NewsBite

Jeff Kennett’s legacy lives on in Victoria

Newspoll suggests ALP’s dominance in Victoria is set to continue.

Labor hardheads are increasingly happy to compare Victorian Premier Daniel Andrews, left, with the state-building zeal that marked the Liberal era of Jeff Kennett, centre. State Liberal leader Matthew Guy, right, is behind in polls as Andrews rides an economic boom to the November 24 state election. Picture: AAP, Stuart McEvoy, Chris Kidd
Labor hardheads are increasingly happy to compare Victorian Premier Daniel Andrews, left, with the state-building zeal that marked the Liberal era of Jeff Kennett, centre. State Liberal leader Matthew Guy, right, is behind in polls as Andrews rides an economic boom to the November 24 state election. Picture: AAP, Stuart McEvoy, Chris Kidd

Daniel Andrews is the Labor Left’s Jeff Kennett.

The Victorian Premier is a state builder and social reformer and, like Kennett, his chief strength is political courage.

Just like Kennett, his chief flaw is his political recklessness.

It is extraordinary that nearly 20 years after Kennett’s Coalition government lost the 1999 election, the Victorian political classes are still in a conversation about the former Liberal leader.

Labor is hounding incumbent Liberal leader Matthew Guy with claims of a Kennett-like agenda to cut services. The claims are a distortion but, decades on, the legacy of the Kennett era resonates.

The profound contradiction is that Labor hardheads are increasingly happy in private to compare Andrews with the state-building zeal that marked Kennett’s premiership. Kennett was on the move; the Labor mantra is that Andrews is delivering. Today’s Newspoll, showing Labor with an election-winning two-party-preferred lead of 54 per cent to 46 per cent, suggests voters are supportive of the Andrews agenda.

The Andrews-Kennett comparison is about the incumbent Premier’s character and political strategy but not necessarily policy.

Andrews is an unashamed creature of the Left, a big spender with his political antennae tuned to Broadmeadows and Brunswick Street, the opposite of Kennett’s pro-business, austerity agenda.

Where Kennett inherited a basket-case budget and economy, Andrews is riding the wave of the population boom and the previous Coalition government’s strong budget, which was cash rich but major projects poor.

Victoria is undergoing an economic renaissance under Andrews, underpinned by its rampaging population, and matched only by the boom times — gold and wool. Today it’s a population boom.

This transformation and energy is underpinning Andrews’s run to the November 24 election, leaving Guy’s Coalition under the pump, damaged by the latest leadership change in Canberra. Many voters, Newspoll suggests, hated that change.

Andrews is not, however, a Spring Street messiah, showing repeated signs of political clumsiness and an obsession with out-greening the Greens, now arguably his chief opponent in this state election. Today’s Newspoll is emphatic but the knife-edge nature of the parliament has meant Labor still has been forced to fight street by street in the marginals to hold on to power.

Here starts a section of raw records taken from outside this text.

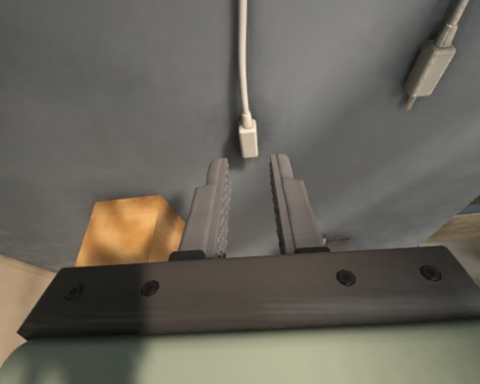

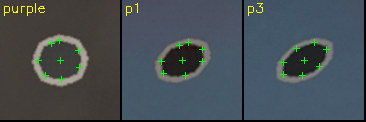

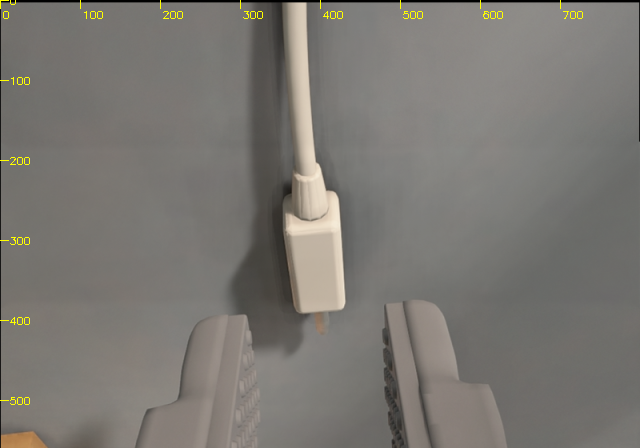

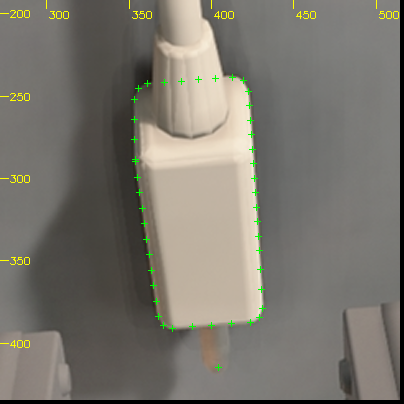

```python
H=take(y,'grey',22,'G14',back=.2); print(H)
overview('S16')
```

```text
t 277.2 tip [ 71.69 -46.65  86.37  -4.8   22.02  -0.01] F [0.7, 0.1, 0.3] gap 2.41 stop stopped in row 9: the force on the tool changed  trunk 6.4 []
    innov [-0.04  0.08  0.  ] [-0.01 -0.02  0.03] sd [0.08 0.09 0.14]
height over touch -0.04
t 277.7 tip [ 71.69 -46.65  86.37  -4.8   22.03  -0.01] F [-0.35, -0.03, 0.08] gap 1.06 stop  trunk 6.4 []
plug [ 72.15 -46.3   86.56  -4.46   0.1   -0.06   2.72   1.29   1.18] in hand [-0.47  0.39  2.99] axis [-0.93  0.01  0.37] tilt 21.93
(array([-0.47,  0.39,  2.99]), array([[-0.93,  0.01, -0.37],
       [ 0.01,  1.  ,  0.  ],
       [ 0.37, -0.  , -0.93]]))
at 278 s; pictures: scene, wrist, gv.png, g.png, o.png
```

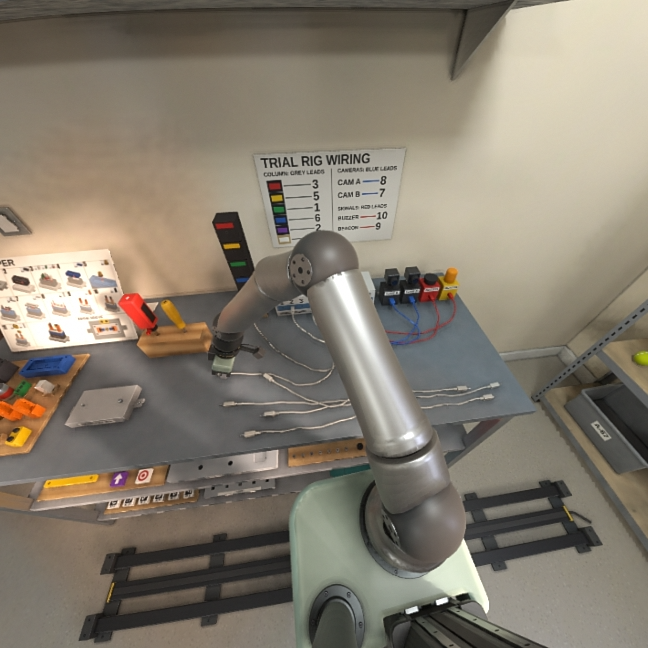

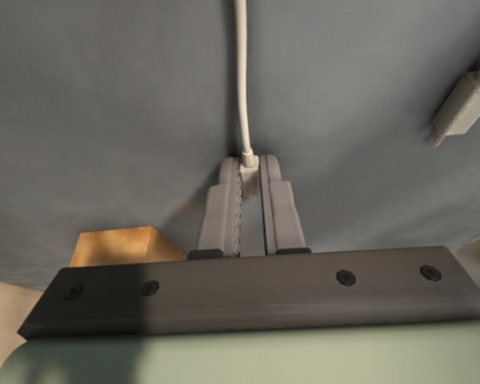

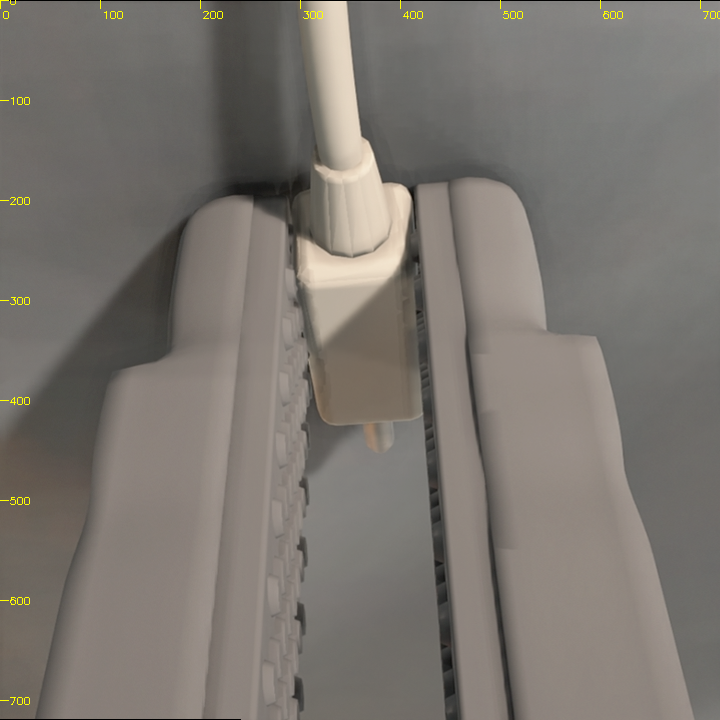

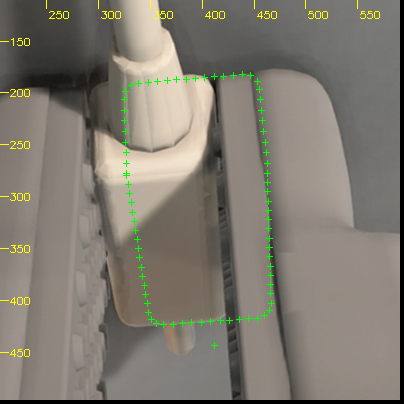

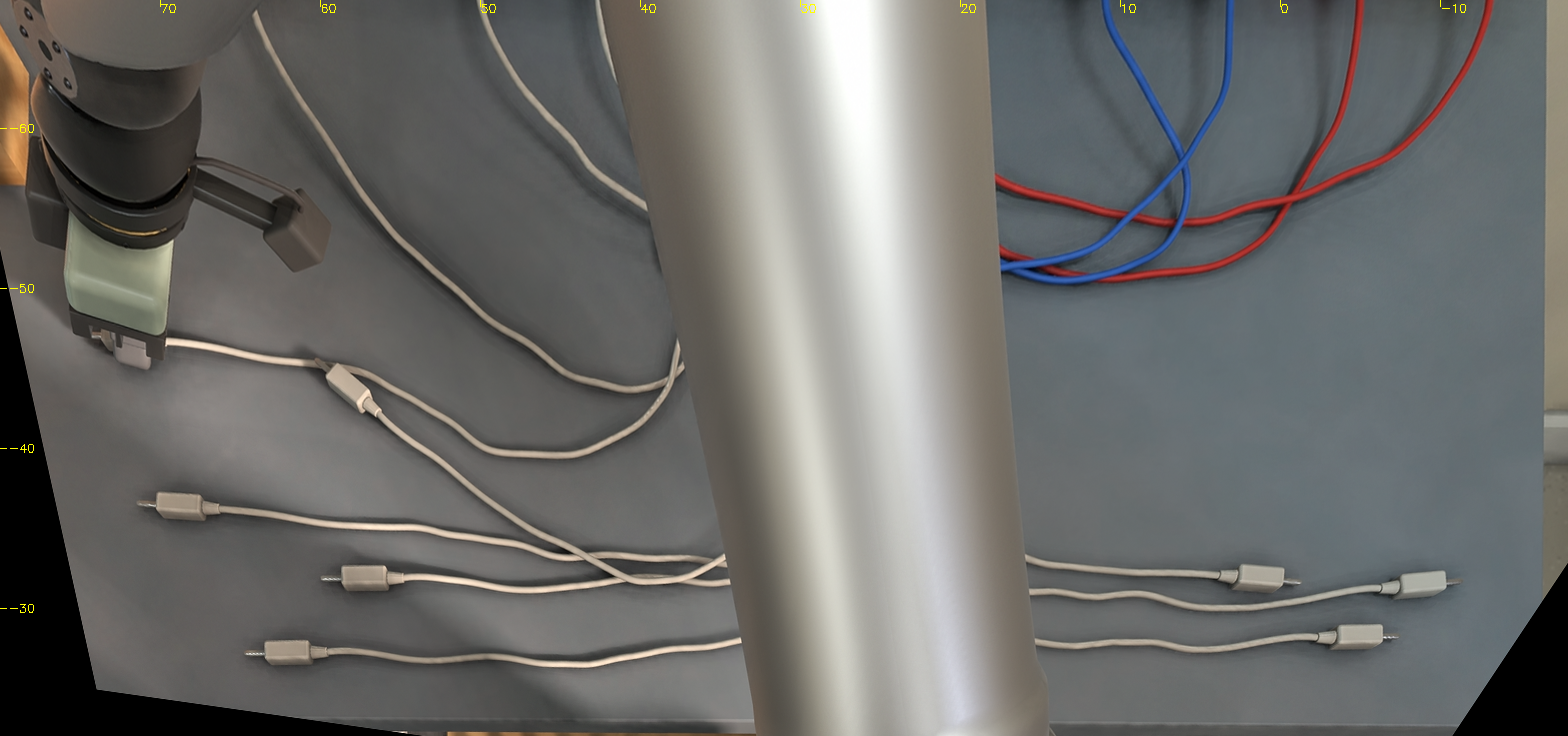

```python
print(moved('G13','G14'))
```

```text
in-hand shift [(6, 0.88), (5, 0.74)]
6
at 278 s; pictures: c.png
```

“The threat of a potentially ugly, but necessarily loose, Labor-Greens alliance still cannot be discounted.”

There are effectively 46 Labor seats, 37 Coalition, three Greens and two independents.

In an 88-seat parliament with 17 ALP seats with margins below 5 per cent, it is still possible for Labor to slip into minority. However, Newspoll suggests this possibility has diminished.

The threat of a potentially ugly, but necessarily loose, Labor-Greens alliance still cannot be discounted.

Labor is sitting on 46 seats in the 88-seat parliament if you assume that Melton, now held by a retiring Labor independent, returns to the ALP.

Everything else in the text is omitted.